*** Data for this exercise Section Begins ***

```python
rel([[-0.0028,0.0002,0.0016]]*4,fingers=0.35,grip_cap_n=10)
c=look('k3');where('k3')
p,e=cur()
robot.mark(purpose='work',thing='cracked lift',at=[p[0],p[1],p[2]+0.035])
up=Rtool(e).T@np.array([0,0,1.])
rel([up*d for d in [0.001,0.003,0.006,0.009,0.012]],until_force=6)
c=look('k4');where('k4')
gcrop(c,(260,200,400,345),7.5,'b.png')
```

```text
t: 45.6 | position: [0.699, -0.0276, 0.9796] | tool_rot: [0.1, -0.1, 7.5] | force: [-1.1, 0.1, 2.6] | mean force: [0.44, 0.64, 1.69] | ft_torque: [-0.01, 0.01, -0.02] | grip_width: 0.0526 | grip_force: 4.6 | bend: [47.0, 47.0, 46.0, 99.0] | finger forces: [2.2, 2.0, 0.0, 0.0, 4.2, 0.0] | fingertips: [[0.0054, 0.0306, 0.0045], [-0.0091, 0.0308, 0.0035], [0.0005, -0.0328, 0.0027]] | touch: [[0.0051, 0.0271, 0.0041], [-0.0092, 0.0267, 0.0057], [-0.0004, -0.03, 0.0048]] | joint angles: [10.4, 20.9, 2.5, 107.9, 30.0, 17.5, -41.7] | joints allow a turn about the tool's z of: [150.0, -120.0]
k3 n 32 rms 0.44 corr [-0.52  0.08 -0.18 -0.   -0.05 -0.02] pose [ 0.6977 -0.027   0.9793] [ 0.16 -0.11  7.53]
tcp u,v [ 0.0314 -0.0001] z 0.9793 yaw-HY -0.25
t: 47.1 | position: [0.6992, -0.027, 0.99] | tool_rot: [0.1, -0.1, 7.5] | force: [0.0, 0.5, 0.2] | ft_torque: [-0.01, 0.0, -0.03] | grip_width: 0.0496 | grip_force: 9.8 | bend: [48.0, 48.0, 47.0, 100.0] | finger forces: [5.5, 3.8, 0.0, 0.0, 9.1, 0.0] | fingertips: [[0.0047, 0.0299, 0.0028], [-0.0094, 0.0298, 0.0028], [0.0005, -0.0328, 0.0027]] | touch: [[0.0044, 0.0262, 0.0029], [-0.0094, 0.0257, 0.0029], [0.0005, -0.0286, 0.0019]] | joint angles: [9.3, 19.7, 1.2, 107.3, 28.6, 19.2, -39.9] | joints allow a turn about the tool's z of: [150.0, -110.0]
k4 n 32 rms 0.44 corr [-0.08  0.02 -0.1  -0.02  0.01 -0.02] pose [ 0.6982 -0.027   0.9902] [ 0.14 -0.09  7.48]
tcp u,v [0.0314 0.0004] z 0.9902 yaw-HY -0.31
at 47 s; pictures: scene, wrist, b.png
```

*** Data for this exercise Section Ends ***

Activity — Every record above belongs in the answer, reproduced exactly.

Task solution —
```python
rel([[-0.0028,0.0002,0.0016]]*4,fingers=0.35,grip_cap_n=10)
c=look('k3');where('k3')
p,e=cur()
robot.mark(purpose='work',thing='cracked lift',at=[p[0],p[1],p[2]+0.035])
up=Rtool(e).T@np.array([0,0,1.])
rel([up*d for d in [0.001,0.003,0.006,0.009,0.012]],until_force=6)
c=look('k4');where('k4')
gcrop(c,(260,200,400,345),7.5,'b.png')
```

```text
t: 45.6 | position: [0.699, -0.0276, 0.9796] | tool_rot: [0.1, -0.1, 7.5] | force: [-1.1, 0.1, 2.6] | mean force: [0.44, 0.64, 1.69] | ft_torque: [-0.01, 0.01, -0.02] | grip_width: 0.0526 | grip_force: 4.6 | bend: [47.0, 47.0, 46.0, 99.0] | finger forces: [2.2, 2.0, 0.0, 0.0, 4.2, 0.0] | fingertips: [[0.0054, 0.0306, 0.0045], [-0.0091, 0.0308, 0.0035], [0.0005, -0.0328, 0.0027]] | touch: [[0.0051, 0.0271, 0.0041], [-0.0092, 0.0267, 0.0057], [-0.0004, -0.03, 0.0048]] | joint angles: [10.4, 20.9, 2.5, 107.9, 30.0, 17.5, -41.7] | joints allow a turn about the tool's z of: [150.0, -120.0]
k3 n 32 rms 0.44 corr [-0.52  0.08 -0.18 -0.   -0.05 -0.02] pose [ 0.6977 -0.027   0.9793] [ 0.16 -0.11  7.53]
tcp u,v [ 0.0314 -0.0001] z 0.9793 yaw-HY -0.25
t: 47.1 | position: [0.6992, -0.027, 0.99] | tool_rot: [0.1, -0.1, 7.5] | force: [0.0, 0.5, 0.2] | ft_torque: [-0.01, 0.0, -0.03] | grip_width: 0.0496 | grip_force: 9.8 | bend: [48.0, 48.0, 47.0, 100.0] | finger forces: [5.5, 3.8, 0.0, 0.0, 9.1, 0.0] | fingertips: [[0.0047, 0.0299, 0.0028], [-0.0094, 0.0298, 0.0028], [0.0005, -0.0328, 0.0027]] | touch: [[0.0044, 0.0262, 0.0029], [-0.0094, 0.0257, 0.0029], [0.0005, -0.0286, 0.0019]] | joint angles: [9.3, 19.7, 1.2, 107.3, 28.6, 19.2, -39.9] | joints allow a turn about the tool's z of: [150.0, -110.0]
k4 n 32 rms 0.44 corr [-0.08  0.02 -0.1  -0.02  0.01 -0.02] pose [ 0.6982 -0.027   0.9902] [ 0.14 -0.09  7.48]
tcp u,v [0.0314 0.0004] z 0.9902 yaw-HY -0.31
at 47 s; pictures: scene, wrist, b.png
```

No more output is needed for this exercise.